Monseñor Fernando Arturo de Meriño poseyó una medalla de la Virgen que Juan Pablo Duarte y Díez llevó en su pecho durante parte de su vida. Herencia de la madre, paró en manos del padre Meriño durante una visita a la olvidada familia en la ciudad de Caracas. Cuando extinto el Fundador de la República se repatriaron sus restos, correspondió a Monseñor hablar del tema. Y lo dijo en la oración pronunciada desde el púlpito catedralicio al inhumar los huesos venerandos bajo los mosaicos seculares de la Primada de América.
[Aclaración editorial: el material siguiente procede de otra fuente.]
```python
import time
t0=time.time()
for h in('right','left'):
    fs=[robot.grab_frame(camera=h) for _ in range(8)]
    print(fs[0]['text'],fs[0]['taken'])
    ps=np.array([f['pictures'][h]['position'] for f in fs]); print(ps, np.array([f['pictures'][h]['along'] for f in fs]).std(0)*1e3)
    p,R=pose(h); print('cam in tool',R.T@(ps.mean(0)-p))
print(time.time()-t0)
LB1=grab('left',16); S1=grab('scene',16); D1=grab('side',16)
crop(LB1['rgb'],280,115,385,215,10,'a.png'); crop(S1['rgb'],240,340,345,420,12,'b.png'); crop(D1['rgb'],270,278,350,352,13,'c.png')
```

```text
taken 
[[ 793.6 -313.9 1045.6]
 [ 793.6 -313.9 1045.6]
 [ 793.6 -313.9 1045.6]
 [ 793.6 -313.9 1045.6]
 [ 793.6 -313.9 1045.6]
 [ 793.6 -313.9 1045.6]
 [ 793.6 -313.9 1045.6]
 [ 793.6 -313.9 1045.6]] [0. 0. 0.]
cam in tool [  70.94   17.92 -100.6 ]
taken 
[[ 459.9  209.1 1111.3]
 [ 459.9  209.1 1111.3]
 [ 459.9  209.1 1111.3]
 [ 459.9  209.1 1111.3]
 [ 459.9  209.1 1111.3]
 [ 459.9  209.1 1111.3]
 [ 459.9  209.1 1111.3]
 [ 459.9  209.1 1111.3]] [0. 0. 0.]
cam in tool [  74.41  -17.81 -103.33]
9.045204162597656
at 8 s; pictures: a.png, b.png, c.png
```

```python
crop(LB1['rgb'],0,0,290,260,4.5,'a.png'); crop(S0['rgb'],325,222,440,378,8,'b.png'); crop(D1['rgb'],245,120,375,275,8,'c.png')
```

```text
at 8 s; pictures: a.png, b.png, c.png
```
Dolorosos recuerdos acumuló Monseñor de Meriño en esa visita a la postergada familia. Contempló a las hermanas sobrevivientes, Rosa y Francisca, casi menesterosas. En su forzoso exilio vieron fallecer a doña Manuela Díez, la madre, y a todos los hermanos y hermanas. Perdidas las ilusiones, deshechos los sueños, entregaban recuerdos al padrecito que llegaba desde Santo Domingo. A su vez, pletórico de anhelos, ansiaba el padrecito conocer al Fundador de la Patria en las nostalgias de las hermanas. De las frágiles manos de Rosa recibe Monseñor la medalla de la Virgen.
¡Es una reliquia! Un día brilló en el pecho de la madre santa sacrificada en las esperanzas del místico patriota. Más tarde, de ella, la recibió Juan Pablo. Refulge ahora en las manos del hombre vigoroso que es el sacerdote. Y él que ha contemplado tantas veces la imagen de María de la Altagracia, se sorprende en este momento. ¡El lábaro patrio estuvo predestinado para la República desde la antigua representación humana en el cuadro de María la llena de gracia!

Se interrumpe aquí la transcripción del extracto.